Charles Christian Nahl sailed through the Golden Gate into San Francisco in 1851.

Nahl was born in Germany into an artistic family and, in 1846, with his half-brother, Hugo Wilhelm Arthur Nahl, and other family members, he moved to Paris.

In May 1849, because of political unrest in Paris, the Nahl family left (with Frederick August Wenderoth), for New York City, then to California by ship in search of gold.

After a time in the Sierra foothills, they abandoned mining and returned to painting. Out of their Sacramento art studio, Charles Nahl and Wenderoth produced paintings, commercial illustrations, and portraits that miners could send home.

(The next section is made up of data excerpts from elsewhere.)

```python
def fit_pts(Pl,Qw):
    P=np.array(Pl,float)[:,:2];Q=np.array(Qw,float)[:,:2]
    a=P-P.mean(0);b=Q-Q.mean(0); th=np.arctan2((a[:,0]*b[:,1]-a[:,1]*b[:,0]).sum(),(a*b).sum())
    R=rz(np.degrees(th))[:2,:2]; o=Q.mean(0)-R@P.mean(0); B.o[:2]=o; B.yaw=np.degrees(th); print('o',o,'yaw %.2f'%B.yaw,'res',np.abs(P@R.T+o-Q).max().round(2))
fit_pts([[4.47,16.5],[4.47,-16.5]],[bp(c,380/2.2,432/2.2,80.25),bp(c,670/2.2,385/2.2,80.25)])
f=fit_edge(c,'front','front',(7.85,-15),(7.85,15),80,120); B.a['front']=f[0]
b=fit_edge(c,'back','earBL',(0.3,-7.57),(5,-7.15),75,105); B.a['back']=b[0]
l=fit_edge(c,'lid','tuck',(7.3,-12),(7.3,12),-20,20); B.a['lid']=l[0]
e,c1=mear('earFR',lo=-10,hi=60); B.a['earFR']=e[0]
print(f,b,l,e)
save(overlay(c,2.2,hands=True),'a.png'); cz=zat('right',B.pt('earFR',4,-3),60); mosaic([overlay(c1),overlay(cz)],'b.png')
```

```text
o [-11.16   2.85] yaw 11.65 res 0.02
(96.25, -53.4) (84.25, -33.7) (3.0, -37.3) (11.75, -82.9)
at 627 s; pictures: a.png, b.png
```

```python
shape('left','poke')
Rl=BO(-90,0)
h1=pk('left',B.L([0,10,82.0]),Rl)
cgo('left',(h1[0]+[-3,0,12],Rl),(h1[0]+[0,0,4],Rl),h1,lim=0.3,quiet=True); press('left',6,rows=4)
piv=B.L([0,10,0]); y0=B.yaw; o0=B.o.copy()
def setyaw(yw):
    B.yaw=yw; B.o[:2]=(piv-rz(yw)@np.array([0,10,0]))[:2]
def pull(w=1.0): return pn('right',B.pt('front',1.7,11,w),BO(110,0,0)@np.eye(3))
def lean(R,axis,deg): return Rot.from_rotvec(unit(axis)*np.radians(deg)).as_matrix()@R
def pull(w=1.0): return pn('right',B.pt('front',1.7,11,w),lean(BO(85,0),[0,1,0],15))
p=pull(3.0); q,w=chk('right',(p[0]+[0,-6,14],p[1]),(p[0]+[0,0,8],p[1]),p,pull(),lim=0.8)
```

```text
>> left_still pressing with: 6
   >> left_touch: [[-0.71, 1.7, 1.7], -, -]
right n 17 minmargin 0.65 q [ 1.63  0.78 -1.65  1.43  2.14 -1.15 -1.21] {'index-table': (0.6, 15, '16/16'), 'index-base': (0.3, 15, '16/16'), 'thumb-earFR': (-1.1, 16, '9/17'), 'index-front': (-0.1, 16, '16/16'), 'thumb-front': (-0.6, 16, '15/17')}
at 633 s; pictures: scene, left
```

After the disastrous fire in Sacramento in 1852, the Nahls and Wenderoth moved to San Francisco to establish their art business. They were also interested in bodybuilding and gymnastics, including publishing Instructions in Gymnastics; and their backyard gathering place formed the beginnings of San Francisco's Olympic Club.

Daily Alta California, March 3, 1878, San Francisco, California, U.S.A.

DEATH OF CHARLES NAHL.

By the death of Charles Nahl, on the 1st Instant, the pictorial art of California lost one of its oldest and ablest representatives. He was a man of decided, varied and welltrained talents, and of much industry. Although many of his pictures are not free from striking faults, he seldom painted anything that did not also possess strong merits, and some of his pieces are gems. His conceptions were original, his designs full of life and dramatic action, occasionally theatrical and overdone, his execution careful and conscientious, his relief good, his arrangement of light and shade always effective, and his coloring strong and sometimes glaring. Sunday in the Mines. Charles Christian Nahl. Probably few artists had made so many experiments to try the effect of the different kinds of light upon pigments. As a draftsman for wood engravers, and a designer of allegorical pictures, he was highly successful. His certificates of membership in the Pioneer Society, the Vigilance Committee of 1856, and the Volunteer Fire Department, would long preserve his memory, if he had left nothing else.

He painted landscapes the view of "Sutter Mill in 1849 " is, perhaps, his best figure pieces, including several of exhibition size, six by ten feet, representing scenes of mining and Spanish life in California; animals, at which be was excellent; and portraits, in which be did not excel. He invented a method of making negatives by gand for photographic painting, and had a part in several other inventions relating to picture art.

Arthur Nahl's son, Perham Wilhelm Nahl (1869-1935) became a professor of art at the University of California and was a founder of the California College of Arts and Crafts.

Another son, Virgil Theodore Nahl (1876-1930), became a staff artist with the San Francisco Examiner.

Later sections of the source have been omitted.